R’kiri Families Reach ‘Major Breakthrough’ With Firm

Hundreds of families in Ratanakkiri province have reached a partial deal with Vietnamese rubber firm Hoang Anh Gia Lai (HAGL) that will spare their remaining farms and forests from development.

Though a rights group called the agreement a “major breakthrough” in negotiations being brokered in Siem Reap province by the International Finance Corporation (IFC), the hard work of drawing borders around the 11 villages and compensating them for the land they have already lost to the company still lies ahead.

“HAGL representatives officially confirmed the company’s commitment not to carry out any further clearance or development of its Hang Brothers, CDR and Hoang Anh O’Yadaw concessions and return the remaining undeveloped land and forest, which the company estimates to be greater than 10,000 hectares,” David Pred, managing director of Inclusive Development International, said in a statement on Saturday.

HAGL and the families issued a joint statement on the same day confirming the agreement, which affects some 1,600 households.

In addition to not disturbing the farms and forests the families have left, HAGL agreed not to use any unauthorized chemicals on its plantations; to repair any roads and bridges it damages; to help demarcate the boundaries of the villages; and to compensate the families for the land it had already cleared or return it to them if they deem the offer insufficient.

HAGL also officially apologized to the families for the damage done and will give each village a cow weighing at least 400 kg along with $500.

The families accuse HAGL’s three rubber plantations of stealing their farms and forests, spoiling the rivers they fish, and disturbing ancient burial grounds. Most of the families are part of the area’s patchwork of indigenous minority groups, which rely on the forests to survive and believe them to be home to age-old spirits. With the help of Mr. Pred and others, they filed a complaint last year with the IFC, which has put millions of dollars into a Vietnamese investment fund with a minority stake in HAGL.

Sol Noeuy, a representative of the families, said they blame 11 deaths on HAGL for angering forest spirits by cutting down trees, though he said the cows would appease them.

“I think the agreement will help the people because the company has apologized to us,” he said. “It promised to give one cow and $500 to each village to have a ceremony for the ancestral spirits.”

However, Mr. Noeuy said he would not celebrate until their villages were fully demarcated and recognized by the government.

“We will wait until we see the agreement implemented,” he said.

The company, he added, agreed to start demarcating the villages next month, which will help them secure the communal land titles they have been seeking for years.

“We don’t expect this to be easy but we are hopeful that, with the assistance of high-resolution satellite images from the period before the concessions were issued, we will be able to see the land cover and land use patterns that existed in the areas claimed by the communities that overlap with HAGL’s plantations,” Mr. Pred said in an email.

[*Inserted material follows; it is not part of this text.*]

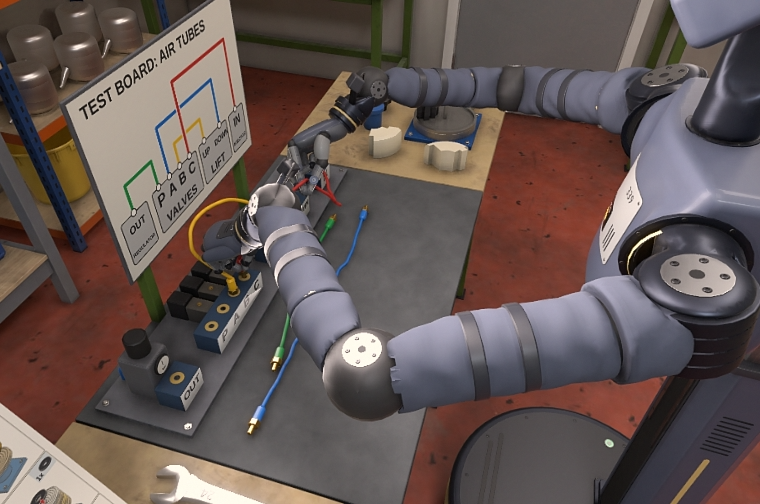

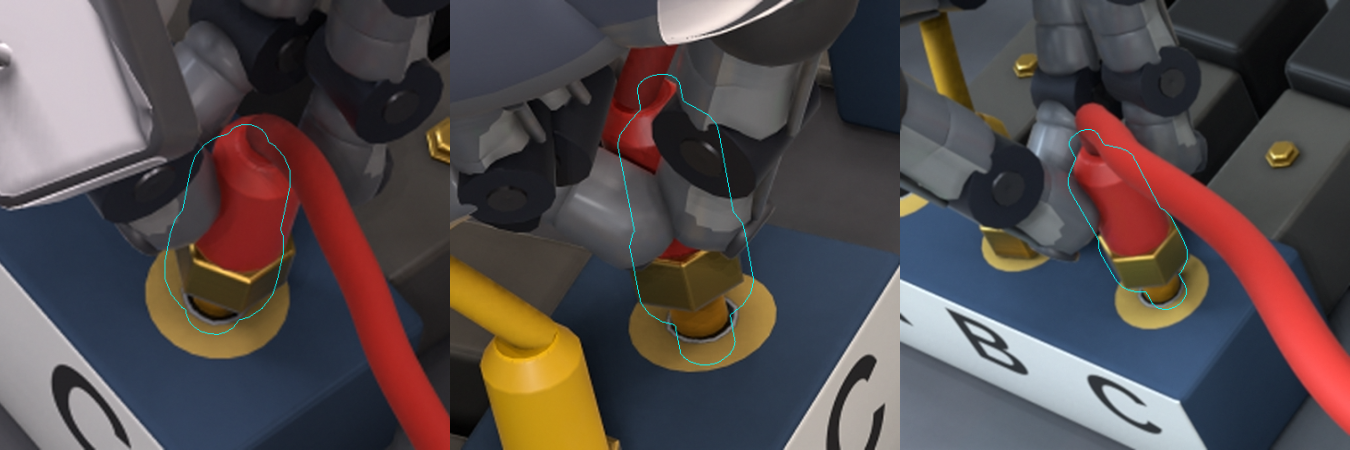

“I would say this is very much the end of the beginning of the settlement,” he said. “There is still a lot that needs to be negotiated and worked out, but HAGL took a great leap forward this week in demonstrating its goodwill to resolve this conflict.”

On Thursday, HAGL announced that about 400 households in three other villages included in the complaint that had not yet been affected by its plantations would not be disturbed. Three other villages were dropped from the complaint in July after they came to the conclusion that the plantations affecting them were not connected to HAGL.